Hz. Peygamber’in övdüğü bir diğer insan ise, tenhada Allah’ı anıp göz yaşı döken kişidir. Hiçbir gölge bulunmayan günde Allah’ın, Arş’ın gölgesinde gölgelendireceğini peygamberimizin müjdelediği yedi sınıf insandan birisinin de, tenhada Allah’ı anıp göz yaşı döken kişidir. İnsanlardan ve gözlerden uzak, kimsenin bulunmadığı ortamlarda Allah’ı anarak gözlerinden sevgi yaşları dökülen kimse, çoğu insanın başaramadığı bir kulluk çizgisini yakalamış demektir. Onun bu samimi ve gizli kulluğunun karşılığı da mahşer yerinde ilahî koruma altına alınmak suretiyle, herkesin gözü önünde ödüllendirilmesidir. Bu büyük müjdeye nail olmak isteyen her Müslüman, ibadetlerinin yanında Allah’a yakarış anlamına gelen tevbe ve istiğfarı hayatının bir parçası haline getirmelidir. Zira Allah Rasulü tevbe ve istiğfarı hayatının bir parçası haline getirmiş ve “Ey insanlar! Rabbiniz’e tevbe edin, Allah’a kasem olsun ki, ben O’na günde yüz kere tevbe istiğfar ederim” (Buhari, Deavat 3) buyurmuştur. Bunun için Yüce Allah’a yalvarıp, yakarmalı, göz yaşları dökmeliyiz. Zira günahlardan dolayı tevbe etmek farzdır. Kur’an’da tevbe ve türevleri seksenaltı defa geçmektedir. Hz. Adem ile başlayan tevbe kulluğun bir göstergesidir. Samimi, içten, ciddi, günaha bir daha dönmemek üzere yapılan bu tür tevbeye nasûh tevbesi denir.

Tevbenin bir kısım şartları vardır: Günaha pişmanlık duymak, günahı derhal terk etmek ve bir daha eski hale dönmemeye azmetmek.

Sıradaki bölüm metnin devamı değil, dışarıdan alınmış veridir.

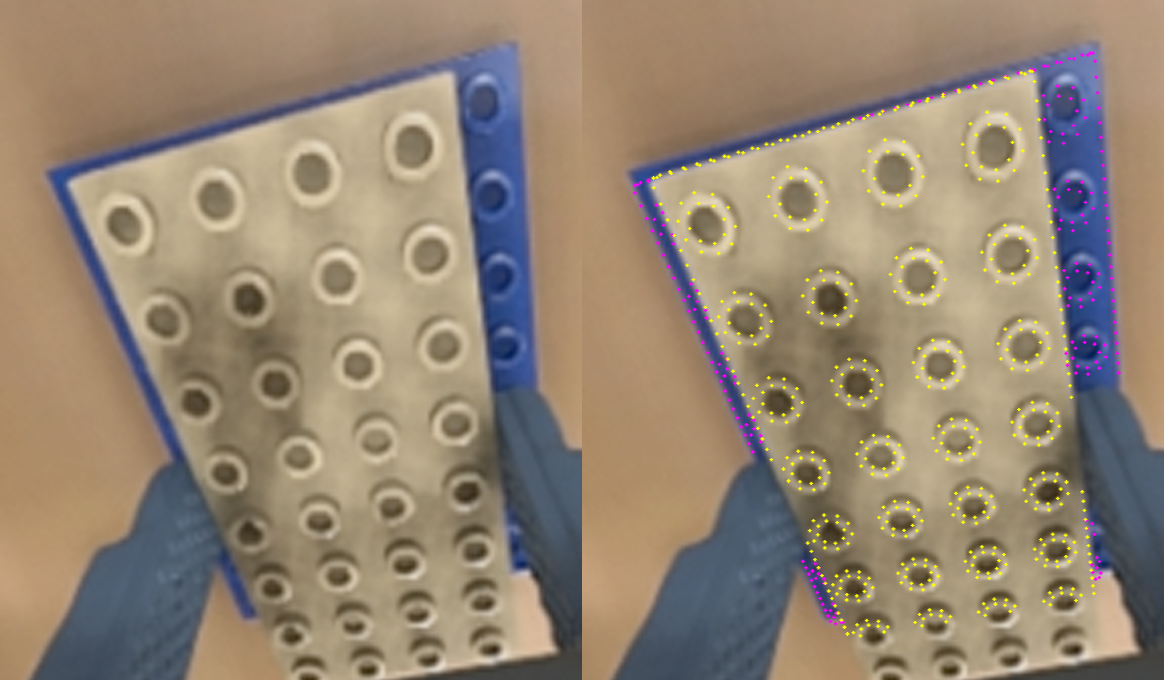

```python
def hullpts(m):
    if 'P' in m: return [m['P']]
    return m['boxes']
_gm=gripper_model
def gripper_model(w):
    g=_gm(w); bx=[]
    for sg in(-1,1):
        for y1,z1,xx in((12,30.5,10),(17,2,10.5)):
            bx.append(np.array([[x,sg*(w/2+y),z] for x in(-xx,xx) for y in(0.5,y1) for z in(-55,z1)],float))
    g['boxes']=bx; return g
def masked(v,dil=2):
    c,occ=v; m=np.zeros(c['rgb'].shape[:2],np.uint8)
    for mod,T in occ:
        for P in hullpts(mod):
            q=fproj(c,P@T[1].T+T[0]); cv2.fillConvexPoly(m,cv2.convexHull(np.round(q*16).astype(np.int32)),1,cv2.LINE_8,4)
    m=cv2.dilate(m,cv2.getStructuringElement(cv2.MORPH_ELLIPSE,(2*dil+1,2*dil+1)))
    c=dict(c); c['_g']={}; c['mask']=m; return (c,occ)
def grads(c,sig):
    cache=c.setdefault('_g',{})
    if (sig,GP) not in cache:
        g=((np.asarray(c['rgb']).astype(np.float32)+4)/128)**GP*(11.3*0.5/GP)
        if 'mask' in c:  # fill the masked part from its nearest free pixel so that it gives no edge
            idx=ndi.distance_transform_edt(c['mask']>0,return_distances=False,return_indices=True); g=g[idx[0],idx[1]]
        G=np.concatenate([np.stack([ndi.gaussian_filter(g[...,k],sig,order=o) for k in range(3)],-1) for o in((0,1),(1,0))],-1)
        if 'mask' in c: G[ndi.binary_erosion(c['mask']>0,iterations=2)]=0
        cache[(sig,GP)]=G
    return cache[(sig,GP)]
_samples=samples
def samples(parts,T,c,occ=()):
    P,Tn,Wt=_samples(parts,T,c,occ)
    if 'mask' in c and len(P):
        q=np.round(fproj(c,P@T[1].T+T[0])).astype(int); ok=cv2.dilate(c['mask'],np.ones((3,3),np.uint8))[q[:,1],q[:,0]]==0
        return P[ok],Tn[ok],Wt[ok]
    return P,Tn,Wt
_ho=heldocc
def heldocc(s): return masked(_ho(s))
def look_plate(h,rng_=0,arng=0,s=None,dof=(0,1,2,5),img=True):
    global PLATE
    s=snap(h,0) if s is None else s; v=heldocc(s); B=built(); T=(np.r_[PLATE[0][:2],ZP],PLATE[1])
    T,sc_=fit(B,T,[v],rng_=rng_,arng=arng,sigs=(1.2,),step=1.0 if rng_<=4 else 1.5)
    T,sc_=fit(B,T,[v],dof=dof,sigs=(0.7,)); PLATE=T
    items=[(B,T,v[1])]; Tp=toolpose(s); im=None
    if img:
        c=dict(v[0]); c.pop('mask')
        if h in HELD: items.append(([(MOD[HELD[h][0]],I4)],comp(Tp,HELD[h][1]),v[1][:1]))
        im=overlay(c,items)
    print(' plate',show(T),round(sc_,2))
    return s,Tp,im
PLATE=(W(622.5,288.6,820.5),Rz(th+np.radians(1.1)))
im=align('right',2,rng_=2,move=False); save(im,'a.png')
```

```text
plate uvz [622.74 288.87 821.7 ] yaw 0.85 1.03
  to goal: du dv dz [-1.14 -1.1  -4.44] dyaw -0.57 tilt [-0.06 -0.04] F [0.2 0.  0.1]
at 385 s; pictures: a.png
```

Rükünleri ise, farzların yerine getirilmesi, borçların ödenmesi, helal lokma yenilmesidir. İnsanı yeniden hayata bağlayan, ona ümit ve yaşama isteği veren, onu Allah’a yöneltip inanç ve imanını kuvvetlendiren, doğru ve dürüst davranmasını sağlayan, herkesin hakkını gözeten ve kendi hakkına razı olan tevbe ve istiğfarın insan hayatındaki rolü büyüktür.

Hasan-ı Basri’ye “Ey Ebu Said, buraya bir adam gelir gider, tek başına direk arkasına oturur ve kimse ile konuşmaz” dediler. O, “Bir daha geldiğinde bana haber verin” der. Adam yine gelip aynı yere oturduğunda Hasan-ı Basri’ye haber verirler. O, adama yaklaşarak: “Ey Allah’ın kulu, bakıyorum uzleti seviyor, insanlar arasına katılmak istemiyorsun” der. Adam “Evet, bir iş beni insanlar arasına katılmaktan alıkoymuştur” der. Hasan-ı Basri “Burada Hasan-ı Basri adında birisi var, hiç olmazsa arada bir ona uğrasan” der. Adam “Onun yanına gitmeme de engel olan bir şey vardır” der. Hasan-ı Basri “Allah sana rahmet etsin, o engel nedir, onu bize anlatır mısın?” der. Adam “Her sabah ve akşam Allah Teala’nın sayısız nimetlerine mazhar olmuşken, buna mukabil pek çok günah ile karşı karşıya bulunmaktayım. İşte bu nimetlerin şükrünü ödemek ve günahlarımdan tevbe etmekle uğraşmayı, insanlar arasına katılmaktan daha mühim bulduğumdan, kimse ile karışmak istemiyorum” der (Gazali, İhya, II, 581). Dünyevileşmenin her tarafımızı sardığı, bizi kendimize bile bırakmadığı asrımızın problemlerinden zaman zaman uzaklaşıp, Rabbimiz’le baş başa kalıp yalvarıp, yakarmak, tevbe istiğfar ile muhasebeye dalmak her birimize nasip olur inşallah.